Tax season is always a stressful time around the Warnick house. With a professional musician in the family (my wife is a violist), tax time has always been, well…taxing, but now that I have also joined the ranks of the self-employed, it has become that much more overwhelming. For 2013 we had twenty W2’s and 1099’s. Twenty! Yes, we do have an accountant. A few years ago we spent an entire Sunday doing our taxes on our own with Turbo Tax. At the end, after we submitted them, we looked at each other and realized we had no clue if we had done them correctly. We’ve had an accountant ever since. Even so, it’s always a guessing game as to how much we’re going to owe this year.
In times of stress, while many people turn to “comfort food” to ease their troubled minds, I frequently find myself turning to “comfort books” to help relax (OK, yes, I turn to comfort food, too…). For me, a comfort book is something for which the reading of it is a purely pleasurable experience. I want to be able to sit down, take a moment to read a chapter or two, and come out of it feeling more relaxed then when I started. This rules out much of my usual reading material. Whereas Connie Willis’s books on time-traveling historians in WWII era London or Henning Mankell’s Wallander series are really excellent reads, they are not the sort of books I turn to to soothe my soul. For that, I turn to baseball.
My go-to comfort books for the past few years have been memoirs and essays on America’s pastime. I love books about the history of the game and tend to gravitate towards authors who focus on the subtle nuances and pace of the game – writers not afraid to spend an entire chapter talking about sitting in the bleachers of a late July battle between two non-contenders on a hot and humid Texas night in 1982. They are masters at adapting their writing style to embrace the sights, sounds, and tastes of the game – less about telling a story; more about the slow rhythms and atmosphere that surrounds a night at the ballpark. David Halberstam’s Summer of ’49 and October 1964, Buzz Bissinger’s 3 Nights in August, and Dan Barry’s Bottom of the 33rd are all brilliant examples of this style of writing and my own personal comfort books. Summer of ’49 got me through my wife’s surgery to remove a meningioma. October 1964 was there when I came home late every night during my ACCME reaccreditation. 3 Nights in August traveled with me while going solo to a weekend conference in Spain.
Last week I attended the ACCME’s “CME as a Bridge to Quality” Accreditation Workshop and spent an evening wandering around After-Words New & Used Books — a must-stop for me whenever I’m lucky enough to have a little free time in Chicago. While browsing through the used books, I was thrilled to find a pristine hardback copy of Season Ticket by Roger Angell, one of my absolute favorite baseball writers (and one of my favorite writers, period, as exemplified by his recent New Yorker article on aging). What better way to get through the stress of another tax day than a series of essays on baseball in the 80’s — the decade that shaped and molded my childhood fandom — by our greatest living baseball writer? Just read these few sentences on escaping a crowded parking lot during a July 4th Mets game:
Actually, by the time we turned up at Shea the lot was full, with the gates and pay booths closed, and we had to make do with a narrow, muddy little junkyard off some street out beyond the center-field parking sectors, where a local entrepreneur took our seven bucks and then absolutely buried us in a welter of other late-comers.

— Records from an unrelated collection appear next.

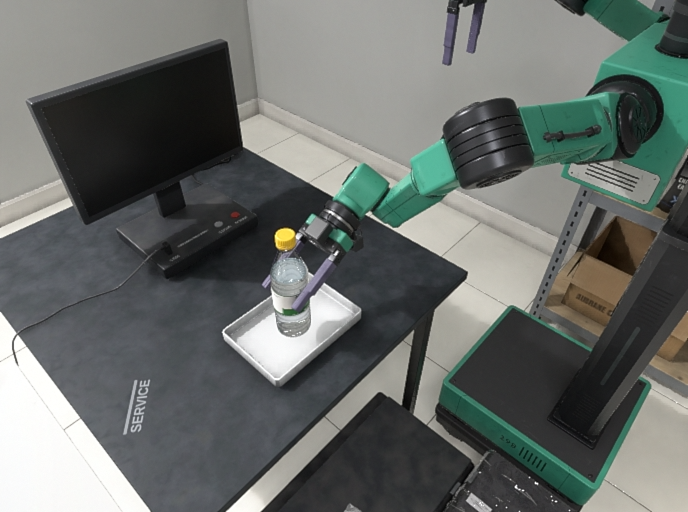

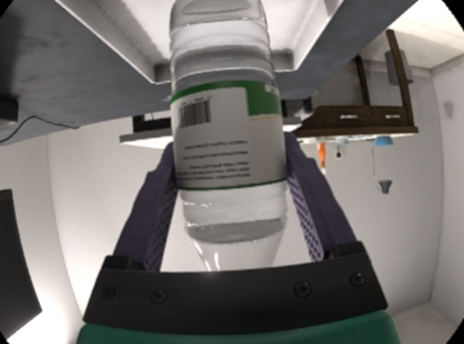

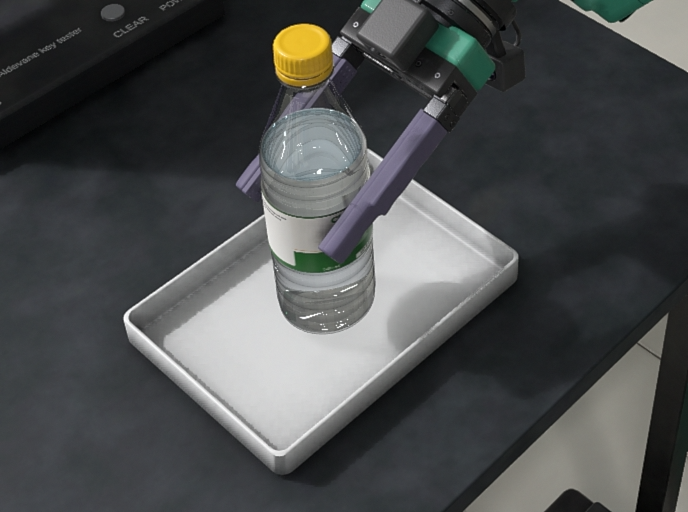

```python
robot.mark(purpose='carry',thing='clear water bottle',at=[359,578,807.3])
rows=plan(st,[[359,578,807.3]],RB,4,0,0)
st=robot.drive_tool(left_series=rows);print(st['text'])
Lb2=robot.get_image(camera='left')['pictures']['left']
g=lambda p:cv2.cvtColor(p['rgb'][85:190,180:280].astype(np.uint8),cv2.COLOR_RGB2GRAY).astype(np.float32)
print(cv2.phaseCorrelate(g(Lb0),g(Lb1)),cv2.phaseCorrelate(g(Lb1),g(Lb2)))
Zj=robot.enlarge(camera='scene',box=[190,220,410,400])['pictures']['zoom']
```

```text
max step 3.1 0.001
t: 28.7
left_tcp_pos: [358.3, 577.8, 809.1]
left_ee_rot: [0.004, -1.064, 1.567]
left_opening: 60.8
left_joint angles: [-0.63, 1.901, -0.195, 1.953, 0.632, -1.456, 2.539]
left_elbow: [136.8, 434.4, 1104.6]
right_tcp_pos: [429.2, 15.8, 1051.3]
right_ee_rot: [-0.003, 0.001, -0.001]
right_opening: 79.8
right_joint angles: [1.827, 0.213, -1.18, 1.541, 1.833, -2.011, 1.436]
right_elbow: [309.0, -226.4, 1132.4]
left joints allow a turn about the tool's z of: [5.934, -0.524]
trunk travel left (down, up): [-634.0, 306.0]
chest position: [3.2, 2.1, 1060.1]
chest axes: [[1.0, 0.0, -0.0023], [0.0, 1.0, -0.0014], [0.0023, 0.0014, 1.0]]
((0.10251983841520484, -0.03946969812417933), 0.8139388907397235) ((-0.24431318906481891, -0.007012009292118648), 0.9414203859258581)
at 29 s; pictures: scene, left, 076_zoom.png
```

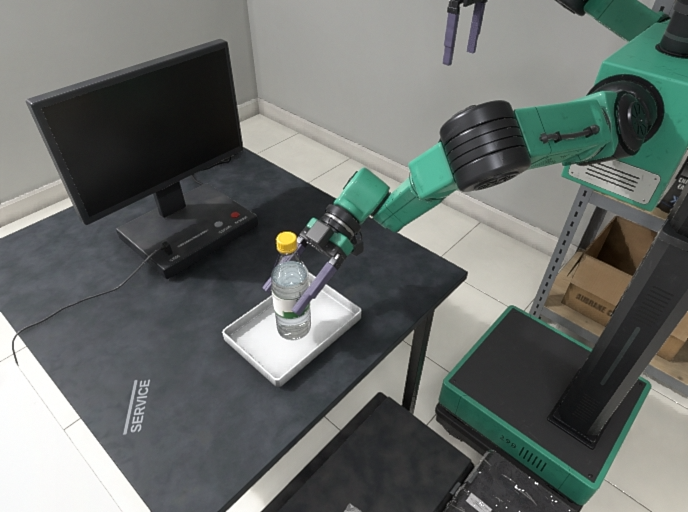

No hope, but when we found our way back there, hours later, beyond the motionless thousands of overheating cars and captive fans and patriots self-blocked in the main lot, someone in our group spotted a little alley at the back of our yard, and we took a chance and swung that way, against the flow of cars inching out, and found a miracle there: an empty street. I zipped through a couple of blocks, hung a right away from the honking tangle, extemporized a dazzling U-turn under the Whitestone Expressway, guessed and grabbed another right, spotted the good old boat basin off to my right, and laid a little left onto the Grand Central Parkway: home free, homeward bound, with the cheers of my fans in the car and cascades of Queens-side Roman candles on either hand celebrating our brilliant departure.
Sounds about perfect to me. If anyone needs me, I’ll be reading.